Mit dem Zink übe ich seit einiger Zeit ein für mich noch sehr schweres Musikstück. Ich habe eine genaue Vorstellung davon, wie es klingen soll und manchmal bekomme ich auch schon kurze Sequenzen in etwa so hin, wie mir das vorschwebt. Kürzlich habe ich nun genau dieses Stück in einem Konzert gehört. Es klang nahezu vollendet und wurde mit spielerischer Leichtigkeit und überwältigender und ansteckender Freude an der Musik dargeboten. Die Musiker haben das Stück natürlich anders gespielt als ich das tun würde.

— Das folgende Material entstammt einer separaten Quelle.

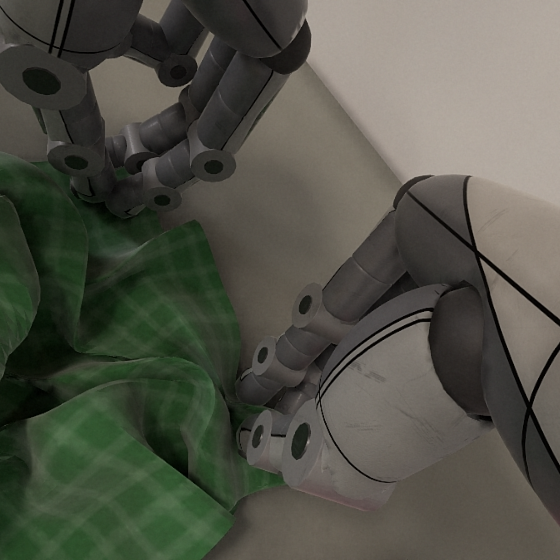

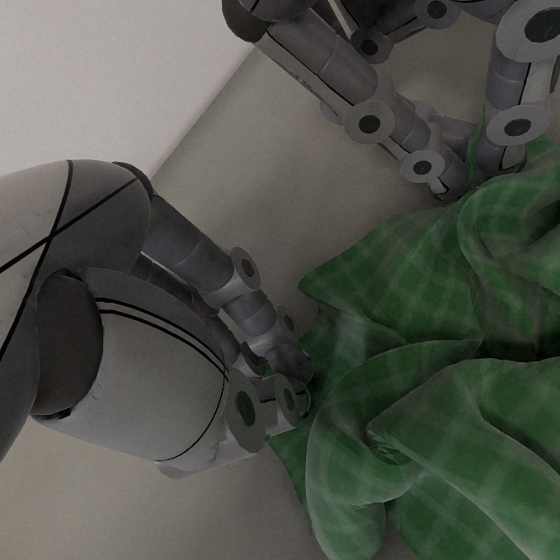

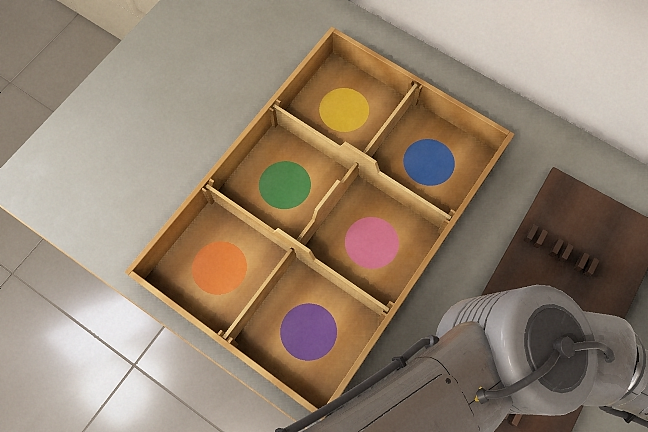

Aber genau diese Abweichungen von meiner gedachten Norm haben mich diese wunderbare Musik staunend und beglückt als etwas taufrisches Neues erleben lassen.
Beim Zinken ist ja nun sowieso eigentlich nur darauf Verlass, dass immer alles anders ist als sonst. Dazu zählen neben den äußeren Umständen wie Akustik, Temperatur und Luftfeuchtigkeit des Raumes, in dem man spielt und die An- oder Abwesenheit von Zuhörern, Mitspielern oder Lehrern vor allem immer auch die eigene körperliche und mentale Verfassung. Ich zumindest muss permanent reagieren auf all das, was wieder einmal anders ist als gestern, vorgestern oder vorvorgestern, scanne durchgehend, ob ich all die zum Teil winzigen Details, die für einen schönen Klang erforderlich sind, aktiviert habe und steuere je nach Klangergebnis idealerweise augenblicklich nach.
Vielleicht ist das auch mit ein Grund dafür, weswegen ich mich beim Zinken so außerordentlich wach und lebendig fühle. Von Routine beim Spielen bin und bleibe ich also hoffentlich auch in Zukunft weit entfernt.